Kaufen kann man den 01 natürlich auch, aktuell ab 46.000 Euro. Doch nach der Vorstellung von Lynk & Co-Chef Alain Visser ist das eindeutig die zweitbeste Lösung. Er propagiert bei jeder Gelegenheit das Club-Modell: Interessierte werden Mitglieder im Lynk & Co-Club und mieten in diesem Rahmen einen 01. Für derzeit 550 Euro im Monat, inklusive inklusive Versicherung, Wartungskosten und Winterreifen. Und mit monatlicher Kündigungsfrist.

Wer das viel Geld findet, dem kann geholfen werden. Denn der Autohersteller mit dem etwas anderen Business-Plan liefert die zum Wagen passende Sharing-App gleich mit. Damit kann der 01 entweder in der Familie, im Bekanntenkreis oder auch an wildfremde Menschen weitergegeben werden. Zu einem Tarif, den der Haupt-Abonnent festlegt.
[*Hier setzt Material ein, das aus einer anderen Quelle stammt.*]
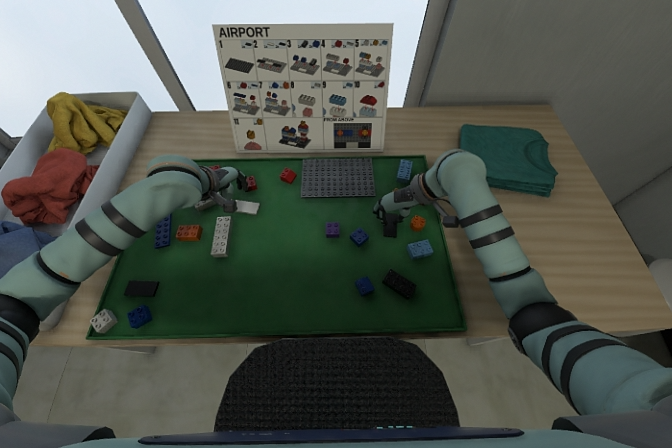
Wann immer das Auto nicht gebraucht wird, kann es für andere Nutzer freigeschaltet werden – und Geld einbringen.

Lynk & Co 01: In acht Sekunden von null auf 100 km/h

Aber was bekommt man für die 550 Euro im Monat? Zuerst mal: einen Plug-in-Hybrid. Den treiben ein 1,5 Liter großer Benziner und ein E-Motor an den Vorgderrädern an. Die Systemleistung liegt bei 192 kW/261 PS, das ist eine ganze Menge und macht die Fortbewegung mit dem chinesischen Schweden sehr entspannt – man kann fast immer auf Reserven zurückgreifen. Die Beschleunigung von null auf 100 km/h ist in acht Sekunden absolviert, die Spitze liegt bei 210 km/h.
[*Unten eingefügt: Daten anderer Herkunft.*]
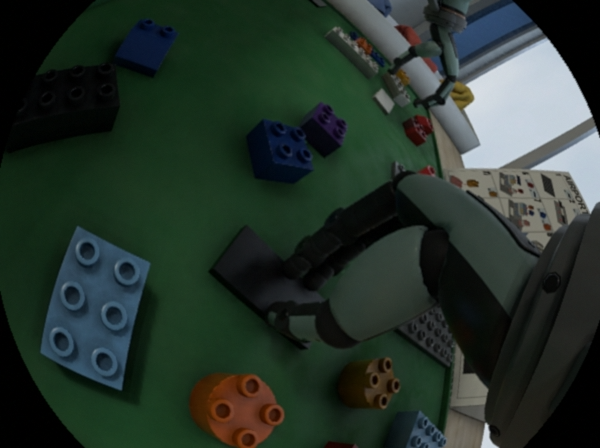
Rein elektrisch kann man laut Lynk & Co dank der netto 14,1 Kilowattstunden fassenden Batterie maximal 125 km/h und bis zu 69 Kilometer fahren. Ein Wert, der sich im AZ-Test auch durchaus erreichen ließ – eine Plug-in-gemäße Fahrweise vorausgesetzt. Wenn der Aku leergefahren ist, nimmt sich der Benziner um die acht Liter Sprit pro 100 Kilometer, das ist nicht gerade wenig und zeigt einmal mehr: Ein Plug-in-Hybrid, der nicht bei jeder sich bietenden Gelegenheit an die Steckdose gehängt wird, ergibt umweltpolitisch und finanziell keinen Sinn.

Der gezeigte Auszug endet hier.